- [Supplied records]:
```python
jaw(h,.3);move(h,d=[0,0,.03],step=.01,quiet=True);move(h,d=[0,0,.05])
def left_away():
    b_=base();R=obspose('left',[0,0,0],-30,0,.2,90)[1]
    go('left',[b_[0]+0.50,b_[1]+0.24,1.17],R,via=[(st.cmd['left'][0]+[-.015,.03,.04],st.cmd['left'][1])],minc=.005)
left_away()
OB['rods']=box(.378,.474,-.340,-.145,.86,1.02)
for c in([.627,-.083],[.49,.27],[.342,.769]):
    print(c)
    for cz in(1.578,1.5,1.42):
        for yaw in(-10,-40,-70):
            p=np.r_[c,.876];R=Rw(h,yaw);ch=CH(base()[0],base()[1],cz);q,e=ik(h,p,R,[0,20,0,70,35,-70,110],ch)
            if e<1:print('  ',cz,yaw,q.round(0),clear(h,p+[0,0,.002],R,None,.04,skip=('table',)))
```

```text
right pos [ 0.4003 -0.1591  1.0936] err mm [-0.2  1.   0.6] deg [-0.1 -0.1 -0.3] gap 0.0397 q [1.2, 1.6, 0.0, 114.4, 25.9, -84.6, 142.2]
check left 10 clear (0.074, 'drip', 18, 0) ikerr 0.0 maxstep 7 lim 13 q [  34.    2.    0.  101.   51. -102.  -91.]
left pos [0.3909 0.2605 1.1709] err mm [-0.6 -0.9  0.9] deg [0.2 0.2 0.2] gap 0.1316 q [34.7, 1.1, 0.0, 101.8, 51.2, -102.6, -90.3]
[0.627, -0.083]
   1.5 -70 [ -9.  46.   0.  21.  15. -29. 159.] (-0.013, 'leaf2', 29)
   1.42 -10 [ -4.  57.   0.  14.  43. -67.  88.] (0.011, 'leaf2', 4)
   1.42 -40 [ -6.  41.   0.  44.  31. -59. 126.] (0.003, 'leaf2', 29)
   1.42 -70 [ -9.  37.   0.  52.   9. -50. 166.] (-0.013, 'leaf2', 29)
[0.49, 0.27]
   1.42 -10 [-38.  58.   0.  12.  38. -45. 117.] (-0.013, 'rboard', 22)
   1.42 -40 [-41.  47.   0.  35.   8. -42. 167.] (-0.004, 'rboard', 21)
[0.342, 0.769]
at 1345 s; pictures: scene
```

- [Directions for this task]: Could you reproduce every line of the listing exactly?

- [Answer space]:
```python
jaw(h,.3);move(h,d=[0,0,.03],step=.01,quiet=True);move(h,d=[0,0,.05])
def left_away():
    b_=base();R=obspose('left',[0,0,0],-30,0,.2,90)[1]
    go('left',[b_[0]+0.50,b_[1]+0.24,1.17],R,via=[(st.cmd['left'][0]+[-.015,.03,.04],st.cmd['left'][1])],minc=.005)
left_away()
OB['rods']=box(.378,.474,-.340,-.145,.86,1.02)
for c in([.627,-.083],[.49,.27],[.342,.769]):
    print(c)
    for cz in(1.578,1.5,1.42):
        for yaw in(-10,-40,-70):
            p=np.r_[c,.876];R=Rw(h,yaw);ch=CH(base()[0],base()[1],cz);q,e=ik(h,p,R,[0,20,0,70,35,-70,110],ch)
            if e<1:print('  ',cz,yaw,q.round(0),clear(h,p+[0,0,.002],R,None,.04,skip=('table',)))
```

```text
right pos [ 0.4003 -0.1591  1.0936] err mm [-0.2  1.   0.6] deg [-0.1 -0.1 -0.3] gap 0.0397 q [1.2, 1.6, 0.0, 114.4, 25.9, -84.6, 142.2]
check left 10 clear (0.074, 'drip', 18, 0) ikerr 0.0 maxstep 7 lim 13 q [  34.    2.    0.  101.   51. -102.  -91.]
left pos [0.3909 0.2605 1.1709] err mm [-0.6 -0.9  0.9] deg [0.2 0.2 0.2] gap 0.1316 q [34.7, 1.1, 0.0, 101.8, 51.2, -102.6, -90.3]
[0.627, -0.083]
   1.5 -70 [ -9.  46.   0.  21.  15. -29. 159.] (-0.013, 'leaf2', 29)
   1.42 -10 [ -4.  57.   0.  14.  43. -67.  88.] (0.011, 'leaf2', 4)
   1.42 -40 [ -6.  41.   0.  44.  31. -59. 126.] (0.003, 'leaf2', 29)
   1.42 -70 [ -9.  37.   0.  52.   9. -50. 166.] (-0.013, 'leaf2', 29)
[0.49, 0.27]
   1.42 -10 [-38.  58.   0.  12.  38. -45. 117.] (-0.013, 'rboard', 22)
   1.42 -40 [-41.  47.   0.  35.   8. -42. 167.] (-0.004, 'rboard', 21)
[0.342, 0.769]
at 1345 s; pictures: scene
```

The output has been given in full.